Bei klirrender Kälte sahen die 74 500 Zuschauer im ausverkauften Olympiastadion über weite Strecken eine unansehnliche Partie, in der die Abwehrreihen den Ton angaben.
Herbe sportliche Rückschläge mussten dagegen die vermeintlichen Bayern-Jäger hinnehmen. Der Tabellen-Zweite FC Schalke 04 kassierte am 19. Spieltag der Fußball-Bundesliga eine überraschende 0:2-Niederlage beim 1. FC Kaiserslautern und bot dabei eine wenig meisterliche Leistung.
Nicht minder enttäuschend endete am Samstag das erste Heimspiel der Jahres für den VfB Stuttgart. Die schwäbischen Profis bestanden den von Trainer Matthias Sammer zuvor ausgerufenen "wichtigen Charaktertest" nicht und müssen nach dem 2:4 gegen Angstgegner 1. FC Nürnberg gar um ihren Champions-League-Platz fürchten.
Werder kehrte mit einem 3:2 (2:1)-Sieg gestern über Hansa Rostock auf die Uefa-Cup-Ränge zurück. Noch vor Bremen rangiert Leverkusen: Eine Woche nach dem 3:0 in Hannover bestätigten die Rheinländer mit dem 4:0 gegen den VfL Bochum ihre glänzende Form und verschärften die Krise beim Revierclub. Dort macht sich angesichts der desolaten Leistung in der 2. Spielhälfte und des auf sechs Punkte gewachsenen Rückstands auf einen Nicht-Abstiegs-Platz allmählich Untergangsstimmung breit. Zudem gerät der in der Vorsaison gefeierte VfL-Coach Peter Neururer immer stärker unter Druck.
Der nächste Bochumer Gegner Arminia Bielefeld hat auch schon bessere Tage erlebt. Nach fünf sieglosen Spielen in Serie droht der in der Hinrunde auftrumpfenden Arminia aus Bielefeld der Absturz. "Jetzt müssen wir aufpassen. Das kann eine ganz schwierige Zeit werden", warnte Trainer Uwe Rapolder nach der 0:1-Heimpleite gegen Hannover 96. Gleiches gilt für Mit-Aufsteiger FSV Mainz 05. Durch das 1:2 beim Hamburger SV verloren die Mainzer weiteren Boden und sind als Tabellen-14. endgültig im Abstiegskampf angekommen.

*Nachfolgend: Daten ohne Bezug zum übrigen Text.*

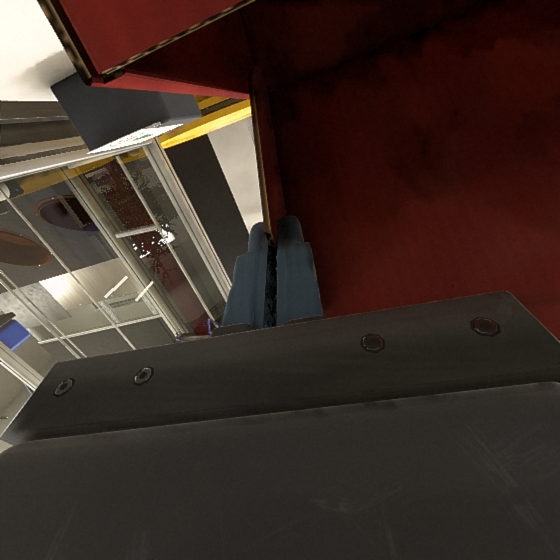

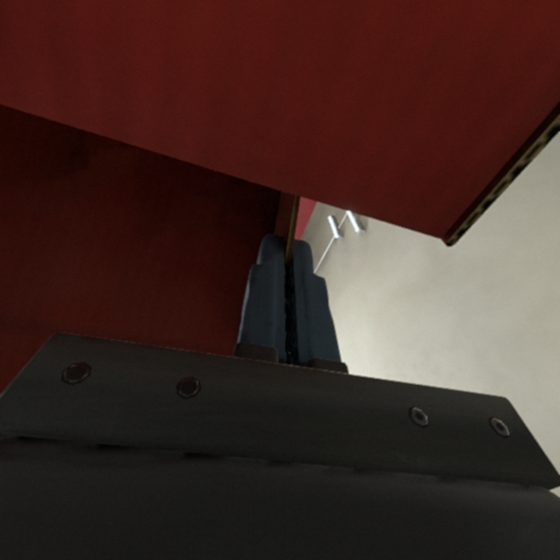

Längst nicht aller Sorgen ledig sind auch Borussia Dortmund und Borussia Mönchengladbach. Trotz fußallerischer Magerkost machten die Westclubs mit dem 1:1 im Westfalenstadion jedoch sogar einen Punkt gut gegenüber der kriselnden Konkurrenz.

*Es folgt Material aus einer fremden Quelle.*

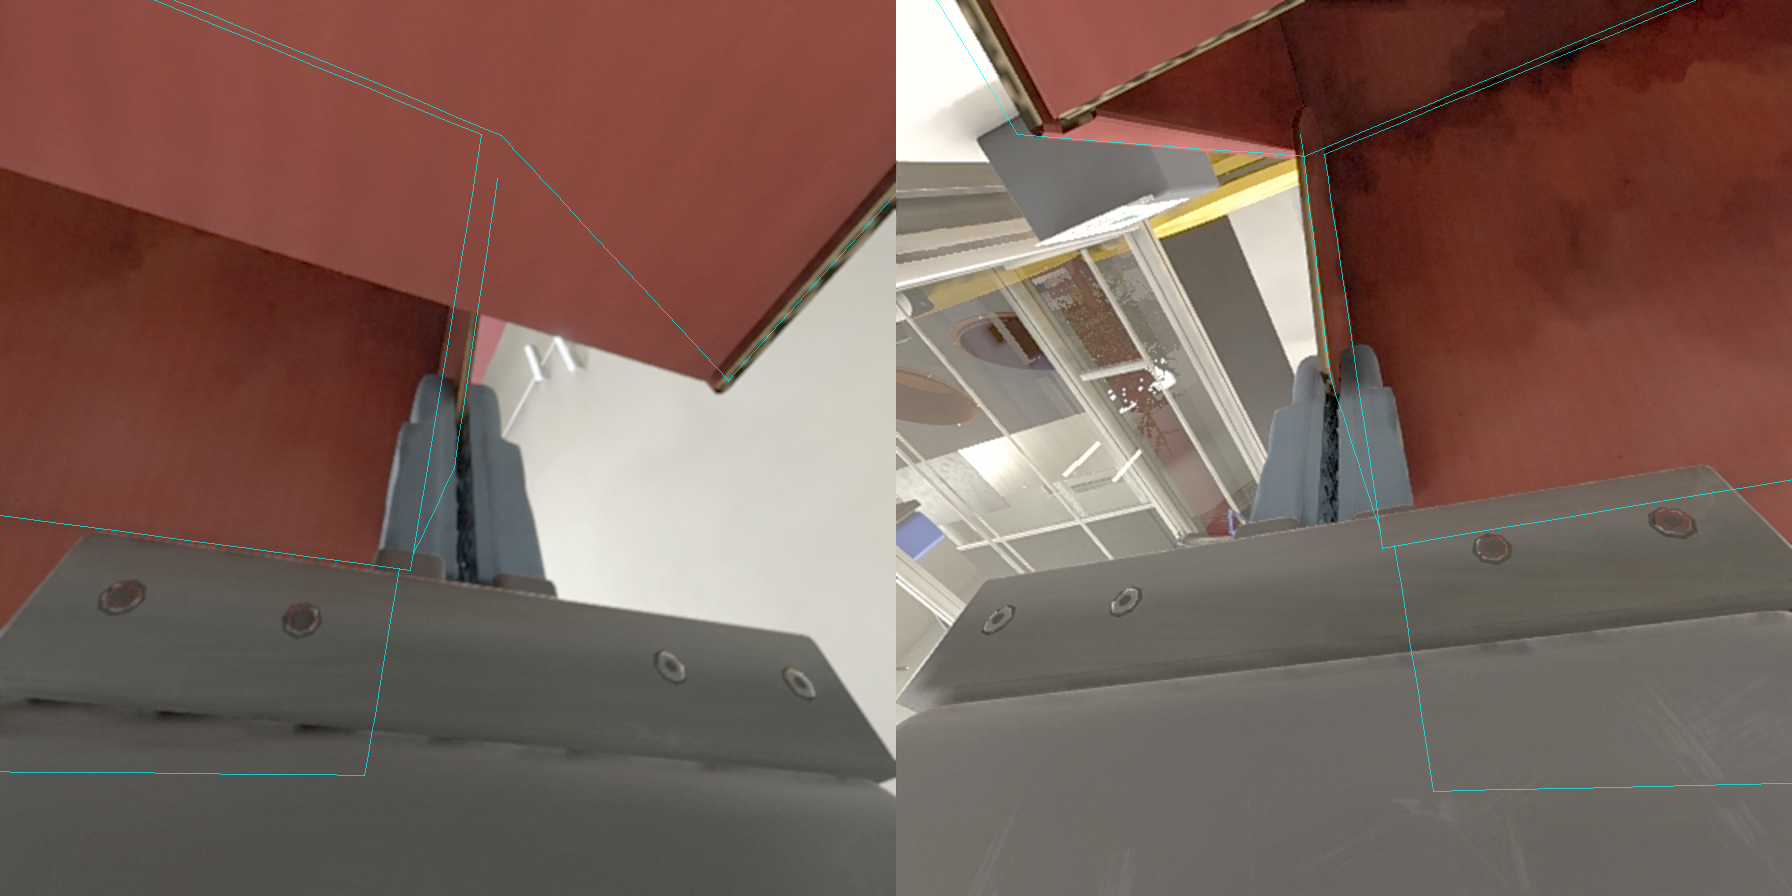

Neue Hoffnung schöpft der SC Freiburg nach dem ersten Sieg seit drei Monaten. Das 1:0 über den Favoriten VfL Wolfsburg dürfte der von vielen schon abgeschriebenen Elf von Trainer Volker Finke Selbstvertrauen für die kommenden Wochen geben. Völlig aus dem Häuschen war der lange verletzte Zlatan Bajramovic nach seinem Siegtor. "Von dem Tor träume ich jetzt."